A craniotomy was prepared over the ventral brain stem as previously described in detail.²⁰ A portion of the dura mater was opened and suffused with artificial cerebrospinal fluid (temperature, 37°C; ionic composition [mmol/L], NaCl 132, KCl 2.95, CaCl₂ 1.71, MgCl₂ 0.65, NaHCO₃ 24.6, and D-glucose 3.69) that was bubbled continuously with appropriate gases to produce normal levels of pH and PCO₂. Blood vessel diameters were measured with a microscope equipped with a television camera coupled to a video monitor and image-shearing device (model 908, Instrumentation for Physiology & Medicine). The images were recorded on videotape for later analysis.

Experimental Protocol
We examined responses of the basilar artery to topical application of IRL 1620 (10^-10 to 10^-7 mol/L), a selective ET_B receptor agonist^{7 21} ; sodium nitroprusside (10^-8 and 10^-7 mol/L); and acetylcholine (10^-6 and 10^-5 mol/L). Dilatation of the basilar artery in response to IRL 1620 is not inhibited by an ET_A antagonist but is inhibited completely by a combined ET_A/ET_B receptor antagonist,⁹ suggesting that IRL 1620–induced dilatation of the basilar artery is mediated by activation of ET_B receptors.

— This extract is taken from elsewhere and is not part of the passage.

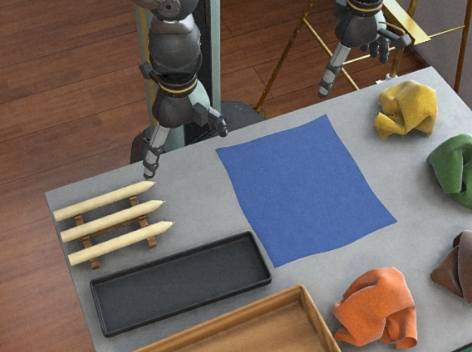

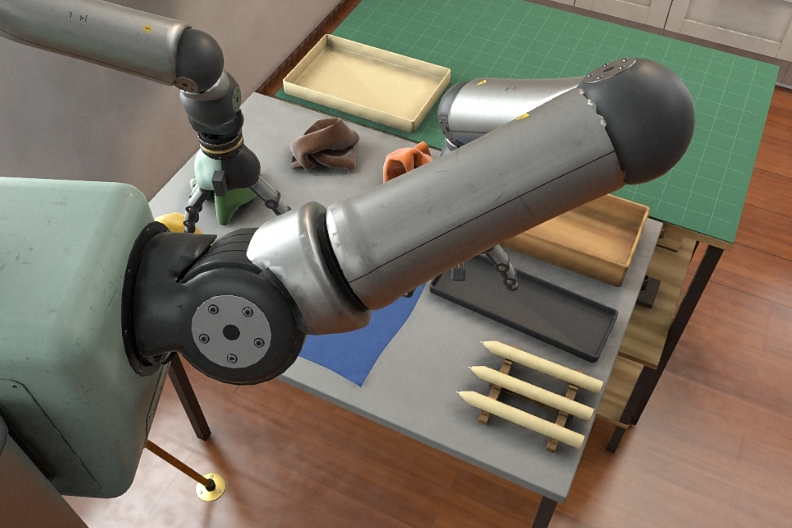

Agonists were mixed in artificial cerebrospinal fluid and suffused over the craniotomy for 4 minutes. Basilar artery diameters were measured immediately before and during the last minute of application of each agonist. Responses to all agonists, including IRL 1620, were maximal by 3 minutes. After application of IRL 1620, sodium nitroprusside, or acetylcholine, the vessel returned to baseline diameter within 5 minutes.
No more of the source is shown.